Habla Freire de que la educación debe ir más allá del ba, be, bi, bo, bu; que ha de implicar una comprensión crítica de la realidad social, política y económica en la que viven nuestros alumnos. Coincidiendo con esa visión del hecho educativo, creo que algo estamos haciendo mal para que, en el inicio de un nuevo curso escolar, se siga hablando sólo de los problemas que afectan a la educación y no de los aciertos y logros conseguidos.

Nunca nuestro sistema educativo contó con más y mejores profesionales, con mayores medios económicos y materiales, con más iniciativas y con unos principios y valores que nos sitúan, por derecho propio, entre los países de nuestro entorno. Sin embargo, los sucesivos informes PISA muestran con obstinado realismo la preocupante situación de la enseñanza en nuestro país. Pero, cargar las tintas contra el sistema, en genérico, no deja de ser una irresponsabilidad. Tal vez, la complejidad del problema radique en la participación de muchos agentes sociales en el proceso educativo (profesores, alumnos, padres, gestores políticos, organizaciones, etcétera) y en la falta de una adecuada interrelación y coordinación entre ellos. No sólo el pobre rendimiento en las materias instrumentales, siendo muy grave, debe encender las alarmas, también las actitudes de los alumnos, educadores y padres, los comportamientos de (anti)convivencia, la dejación de las responsabilidades familiares, la falta de una adecuada educación cívica o la escasez de recursos, deben ponerse sobre la mesa para un análisis riguroso de lo que está sucediendo.

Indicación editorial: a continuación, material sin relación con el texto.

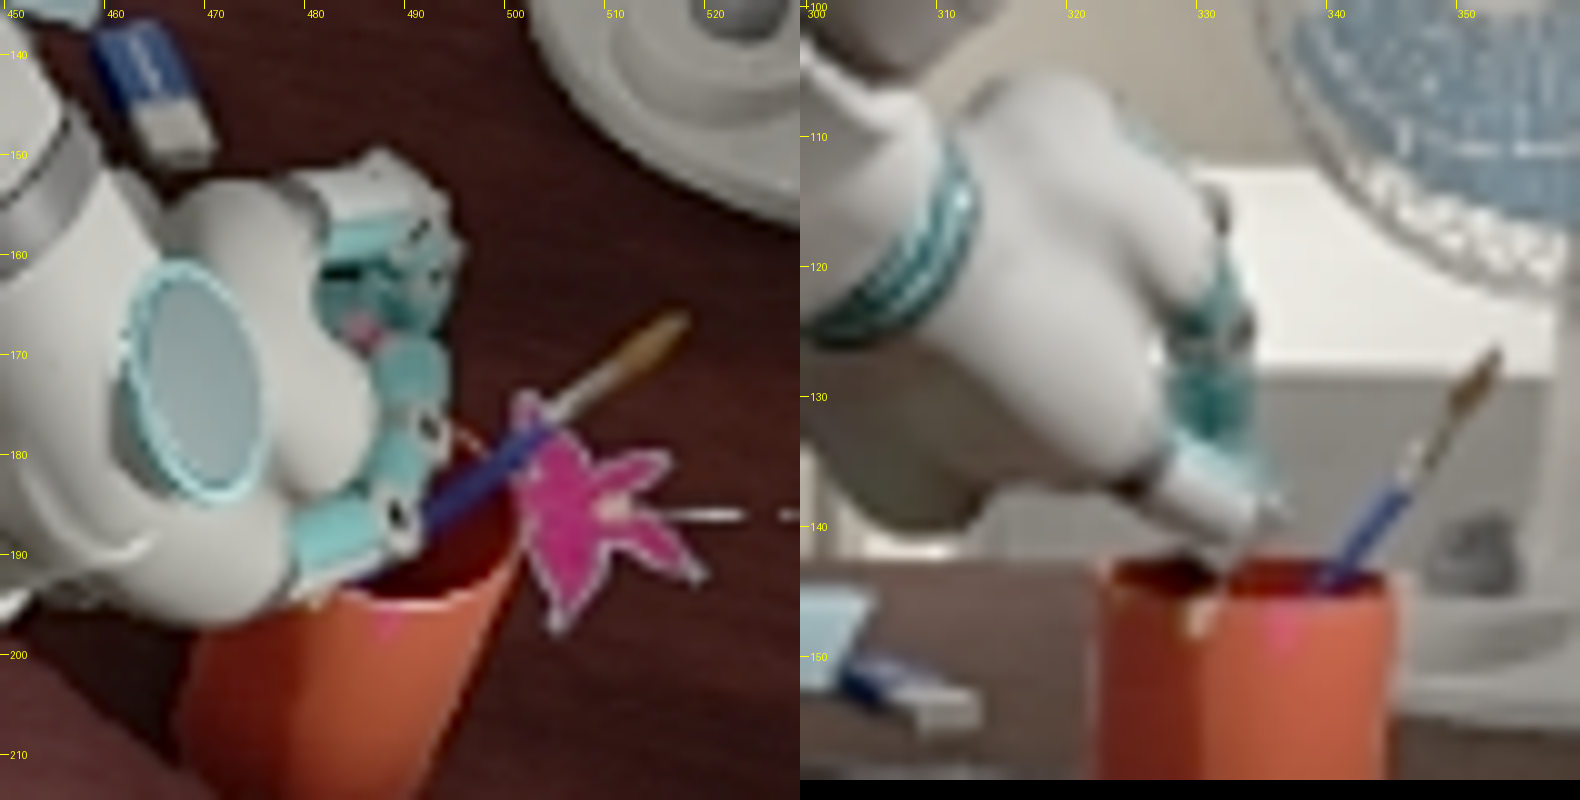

En este sentido, creo recoger la opinión de muchos profesionales de la educación si digo que éste debe ser un análisis fundamentalmente técnico y profesional, lejos de intentos sesgados de convertirlo en otra batalla política, ideológica, o en una soflama más acerca de la culpa de tales o cuales profesionales (sobre todo pedagogos, psicólogos y sociólogos) en los problemas que laceran actualmente la educación.

No pretendo solucionar problemas de tal calado en apenas unas líneas de opinión, sino llamar la atención sobre la importancia que tiene en todo esto la adecuada formación de los profesionales de la enseñanza. Personalmente, considero hipócrita hablar del esfuerzo y la responsabilidad que se ha de exigir a los alumnos desde el sistema, mientras esos mismos valores no tienen mucha prédica entre la mayor parte de los agentes sociales implicados en el proceso educativo. Tampoco creo que aludir constantemente a la vocación de los docentes sea la solución para modificar algunas actitudes irresponsables de determinados profesores. No se puede pedir vocación a todo aquel que quiera ser profesor, pero sí se le debe ofrecer una adecuada y exigente formación para ello. Por eso, creo que una estrecha relación entre la formación inicial del profesorado y la práctica docente en el aula es la principal garantía de profesionales con interés por su trabajo y por su permanente actualización.

Pienso igualmente que no debemos alarmarnos por plantear en el ámbito de la educación, a veces tan poco dado a ello, propuestas arriesgadas e innovadoras, asumiendo iniciativas que den proyección al sistema y abandonando soluciones manidas, arcaicas y hasta preconstitucionales, que poco tienen que ver con los tiempos actuales. Seguramente, dotar de ordenadores a las aulas de los centros de secundaria fue una propuesta con un riesgo evidente, pero, en la tecnificada sociedad actual, el riesgo también se convierte en impulso. Si la apuesta fue positiva, felicitémonos por ello, y si no fue así, analicemos y valoremos a qué se debió, en vez de rechazar la iniciativa como causa. En el mismo sentido, podríamos considerar un alto riesgo la búsqueda de consensos y acuerdos entre el gran número de agentes implicados, que persigue el actual debate sobre la Ley de Educación, cuyos resultados quizás no gusten a todos, pero pocos serán los que puedan decir que no han podido participar en él.

Y esa debe ser la apuesta desde la Universidad, desde las Facultades de Educación en Badajoz y de Formación del Profesorado en Cáceres, la de ofrecer una experiencia centenaria junto al compromiso de un trabajo riguroso e innovador, que consiga, por fin, una formación exigente de maestros y profesores de Secundaria.

Mi maestro en Táliga creía firmemente en su trabajo, educar para él era un arte y no sólo enseñar el ba, be, bi, bo, bu. Era el futuro, las alas para destruir las cadenas, para conseguir la libertad y la igualdad, pero también el progreso y el compromiso, y, sin duda, la mayor de las libertades que podamos conseguir, la libertad de pensar.

*Decano de la Facultad de Formación del Profesorado de Cáceres.